2. The brief facts of the dispute are that sometimes during the month of June 2003, the plaintiff contracted the 1st defendant who then took custody of the plaintiffs cargo for purposes of warehousing which goods the first defendant then released to the 2nd defendant for safe custody as a licensed customs warehouse operators but part of the goods were lost or stolen while under such custody thus occasioning loss to the plaintiff. The plaintiff blames the loss on the negligence on the part of the two defendant particulars of which were set out at paragraph 7 of the plaint as amended on the 16/10/2018. The description of the lost goods, the value and quantities thereof were equally set out and quantified at the USD 85,246. 50.
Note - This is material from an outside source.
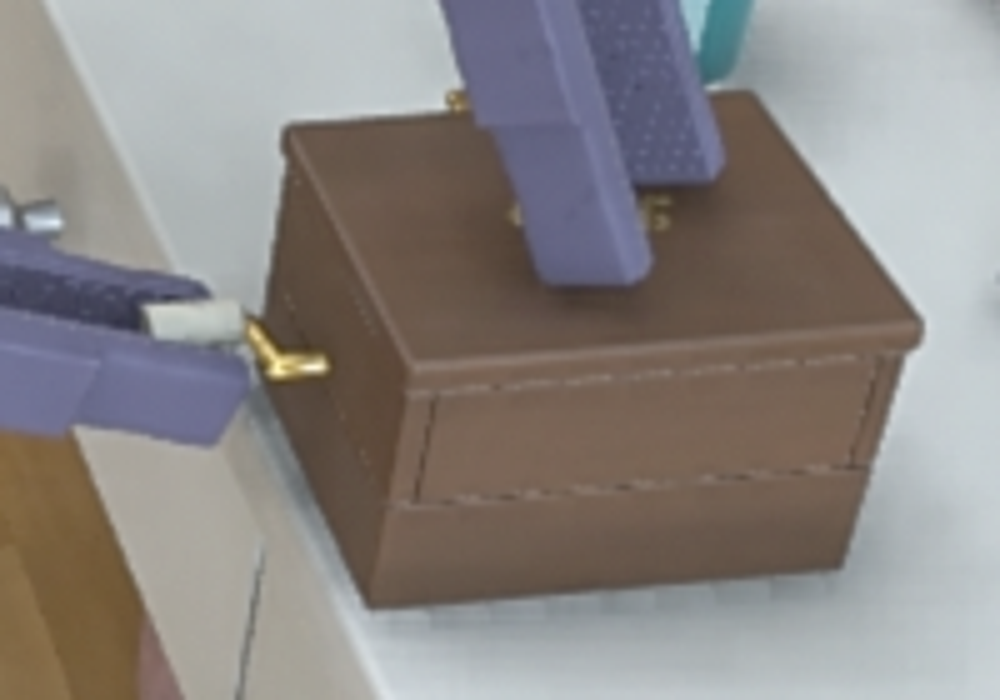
3. For the defendants two separate statements of defenses were filed. The 1st defendant’s statement of defence was dated 1/4/2005 and later amended on the 30/10/2018. in it the said defendant denies any contract with the plaintiff together with any relationship with the 2nd defendant and denies any privity with both including having taken into its possession and custody any goods as pleaded and at all. It was added that having not had any contract with the plaintiff, it did not ever have any such goods released to the 2nd defendant and further that it never incurred any duty of care to the plaintiff. For those reasons the plaintiff suit was described as misconceived, bad in law and incompetent deserving being struck out. The fact of there having been a previous suit between the parties and the jurisdiction were however admitted.
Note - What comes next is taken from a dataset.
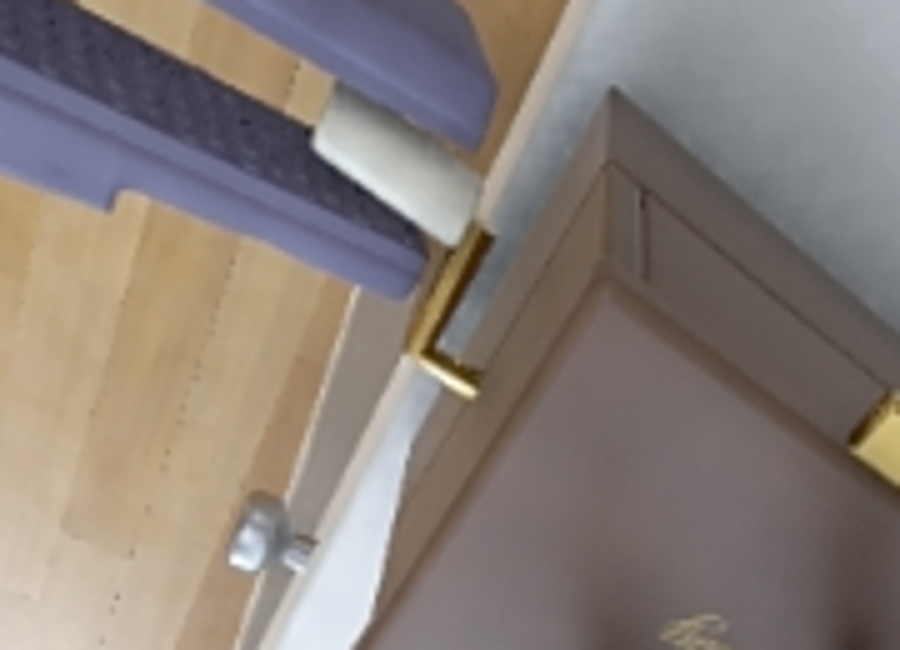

4. For the 2nd defendant there was a statement of defence filed on the 19/4/2005 which was later amended on the 17/2/2006 purposely to introduce a counter-claim. In that defense and counter-claim the 2nd defendant admitted the description of the parties but denied all other allegations in the plaintiff while adding that:-
i) It operated a container Freight Station open for use by the general public and that any contractual relationship would be spelt out in the bill of lading no. 16MSA -011 between the sloppier (Gulf Import Company) and the carrier (Global Container Lives Ltd).
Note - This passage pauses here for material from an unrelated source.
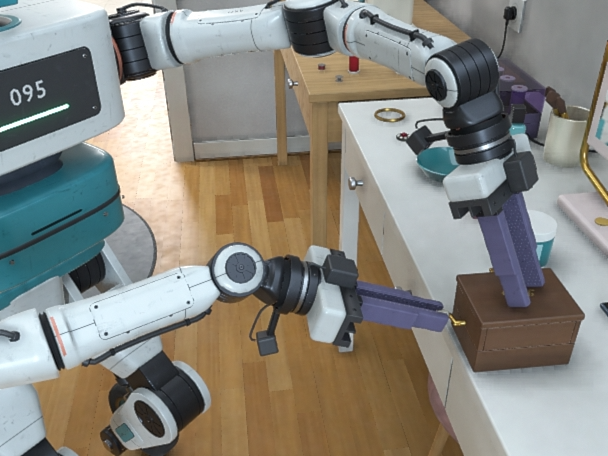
ii) That the 2nd defendant first come to know about the subject goods on the 16/6/2003 when contracted by African Linen Agencies Ltd, as agents for the carrier to take the shipping documents to enable them take possession of the goods upon discharge from the ship for release into the CFS in terms of the bill of lading but pending customs and other clearance formalities hence the good were never released to the 2nd defendant by the 1st defendant.
5. On the allegations and pleading that the 2nd defendant owed a duty of care to the plaintiff and that part of the goods were lost due to fault of the 2nd defendant, the same was denied and a pleading put forth that, if any duty was owed, it was owed to the shipper but that any goods lost were not lost on account of negligence. It was then denied that the plaintiff ever suffered any loss as pleaded and at all for which reason it was prayed that the suit be dismissed.
6. In the counter-claim, the entire pleadings at paragraph 1 up to 9 of the defense were reiterated and then it was added that any loss was occasioned by the failure or refusal of the plaintiff to abide by the written request by the customs and excise department that he pays duty and other charges as a consequence where of the plaintiffs goods have remained in its yard and therefore the defendant continue to suffer loss and damage on account of unpaid storage charges at the daily rate of USD 75 per day with effect from 25/6/03 to 31/5/2004 then at USD 100 per day from 01/06/2004 to 04/02/06 amounting to USD 83,000. For that reason the second defendant prayed that judgment be entered for it against the plaintiff on the counter-claim together with interest for the period and at the rates deemed just by the court as well as costs of the suit and those of the counter-claim.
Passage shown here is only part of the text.